Lo cierto es que lo único que subió a principios del dos mil en América Latina no fueron los partidos de izquierda, a la par lo hizo la demanda mundial por materias primas, el rubro al que pertenecen la mayoría de las exportaciones de la región. Así, las economías de América Latina y el Caribe crecieron en promedio un 3,5% anual entre el año 2000 y el 2008, comparado con un crecimiento en promedio de 2,65% en la década anterior (Banco Mundial, 2015). Esto creó una fuente de ingresos inesperada para los gobiernos que llegaban al poder y la bonanza económica permitió financiar programas sociales e inversiones públicas pero, sobre todo, supuso un clima de prosperidad interna que consolidó la popularidad de los gobiernos latinoamericanos de la época.

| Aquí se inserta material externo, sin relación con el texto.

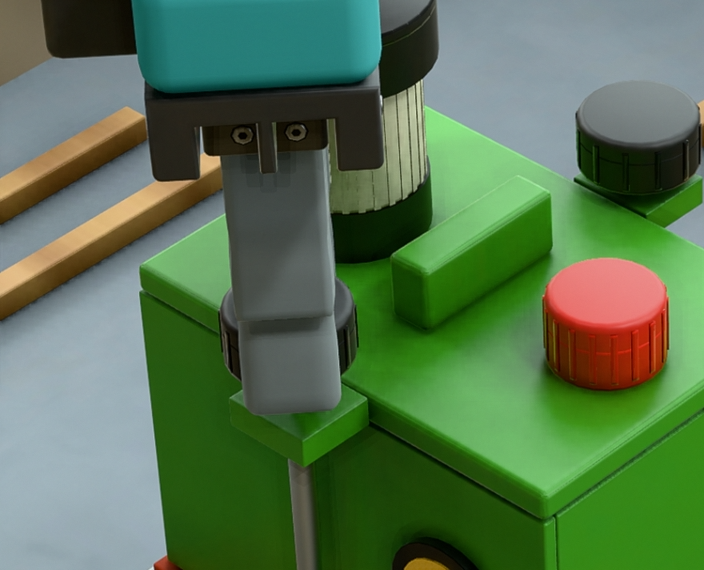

Pero en 2009, con la crisis económica internacional y un par de años después, con la desaceleración china y su reducción en el consumo de material primas, la bonanza económica terminó. El precio del barril de petróleo, por ejemplo, que es la fuente de ingresos más importante de varios países de la región, se ha reducido en al menos el 50% entre 2013 y 2015.

Aunque la crisis no sea la culpable del cambio político en la región –los errores particulares de cada uno de los proyectos políticos internos tiene más velas en ese entierro- sí supuso un contexto contrario para los gobiernos de izquierda que han tenido que enfrentar estas crisis con presupuestos mermados y ciudadanos descontentos por el estancamiento económico.

En efecto, lo que los salvó a principios del milenio ahora los condena: la predilección de la historia por la ironía y las implacables fuerzas del mercado.